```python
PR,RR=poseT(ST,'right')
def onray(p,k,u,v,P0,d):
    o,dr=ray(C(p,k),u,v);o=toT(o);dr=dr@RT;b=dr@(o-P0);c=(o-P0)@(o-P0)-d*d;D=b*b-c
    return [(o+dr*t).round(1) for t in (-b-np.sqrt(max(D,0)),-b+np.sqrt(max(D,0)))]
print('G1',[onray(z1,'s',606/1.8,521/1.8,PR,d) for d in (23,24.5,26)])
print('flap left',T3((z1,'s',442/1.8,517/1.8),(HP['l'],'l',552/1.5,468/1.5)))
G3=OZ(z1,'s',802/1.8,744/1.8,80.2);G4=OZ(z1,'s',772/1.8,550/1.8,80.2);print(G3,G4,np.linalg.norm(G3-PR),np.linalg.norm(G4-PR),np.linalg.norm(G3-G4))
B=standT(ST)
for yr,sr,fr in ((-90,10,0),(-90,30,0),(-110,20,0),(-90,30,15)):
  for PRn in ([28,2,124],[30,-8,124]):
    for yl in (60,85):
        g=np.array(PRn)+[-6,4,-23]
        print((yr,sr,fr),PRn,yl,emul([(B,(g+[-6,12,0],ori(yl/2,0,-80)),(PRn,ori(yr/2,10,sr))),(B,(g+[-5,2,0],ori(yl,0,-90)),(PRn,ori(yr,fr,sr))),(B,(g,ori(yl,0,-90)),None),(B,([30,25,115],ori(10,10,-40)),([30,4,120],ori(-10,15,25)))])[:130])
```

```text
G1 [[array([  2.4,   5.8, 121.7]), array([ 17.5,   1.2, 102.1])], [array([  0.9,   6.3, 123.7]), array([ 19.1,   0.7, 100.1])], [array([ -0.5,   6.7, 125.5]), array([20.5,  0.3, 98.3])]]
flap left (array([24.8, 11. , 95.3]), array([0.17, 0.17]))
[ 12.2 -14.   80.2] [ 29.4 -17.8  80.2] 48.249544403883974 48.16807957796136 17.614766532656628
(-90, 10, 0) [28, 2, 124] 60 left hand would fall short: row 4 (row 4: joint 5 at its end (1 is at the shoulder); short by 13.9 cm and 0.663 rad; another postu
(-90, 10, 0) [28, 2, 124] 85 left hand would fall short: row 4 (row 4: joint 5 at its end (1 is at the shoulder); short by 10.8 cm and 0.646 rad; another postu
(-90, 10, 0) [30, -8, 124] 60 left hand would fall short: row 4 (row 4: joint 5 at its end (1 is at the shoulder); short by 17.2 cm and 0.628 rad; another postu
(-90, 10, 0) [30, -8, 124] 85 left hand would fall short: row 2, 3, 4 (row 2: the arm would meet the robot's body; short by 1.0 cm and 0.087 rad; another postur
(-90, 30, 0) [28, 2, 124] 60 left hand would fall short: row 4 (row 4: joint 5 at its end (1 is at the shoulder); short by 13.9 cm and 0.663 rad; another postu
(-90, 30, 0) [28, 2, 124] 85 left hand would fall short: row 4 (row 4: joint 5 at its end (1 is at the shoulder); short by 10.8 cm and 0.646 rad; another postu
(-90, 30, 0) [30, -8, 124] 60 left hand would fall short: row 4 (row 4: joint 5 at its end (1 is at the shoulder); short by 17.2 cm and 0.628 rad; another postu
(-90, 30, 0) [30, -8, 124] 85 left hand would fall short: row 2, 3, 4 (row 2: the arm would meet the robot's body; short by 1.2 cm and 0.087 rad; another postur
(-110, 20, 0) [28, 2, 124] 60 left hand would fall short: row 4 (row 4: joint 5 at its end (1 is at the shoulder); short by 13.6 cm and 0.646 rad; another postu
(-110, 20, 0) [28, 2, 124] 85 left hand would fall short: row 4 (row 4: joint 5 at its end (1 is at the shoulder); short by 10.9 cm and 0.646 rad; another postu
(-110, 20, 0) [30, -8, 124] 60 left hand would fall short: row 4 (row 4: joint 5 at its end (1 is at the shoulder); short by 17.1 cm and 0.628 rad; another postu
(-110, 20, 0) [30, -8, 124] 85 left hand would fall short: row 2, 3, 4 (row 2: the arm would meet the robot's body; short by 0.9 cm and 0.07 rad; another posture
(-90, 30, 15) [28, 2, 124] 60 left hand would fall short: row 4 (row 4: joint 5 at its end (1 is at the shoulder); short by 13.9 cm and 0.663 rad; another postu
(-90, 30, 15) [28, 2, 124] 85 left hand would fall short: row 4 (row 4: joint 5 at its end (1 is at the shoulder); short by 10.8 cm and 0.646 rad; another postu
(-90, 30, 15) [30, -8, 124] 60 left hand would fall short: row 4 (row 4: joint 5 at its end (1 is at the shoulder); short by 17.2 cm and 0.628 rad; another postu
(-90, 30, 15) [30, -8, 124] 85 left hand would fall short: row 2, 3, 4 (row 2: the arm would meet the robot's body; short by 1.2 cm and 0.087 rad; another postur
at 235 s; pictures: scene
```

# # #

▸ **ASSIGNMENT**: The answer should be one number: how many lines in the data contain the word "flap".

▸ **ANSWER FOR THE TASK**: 2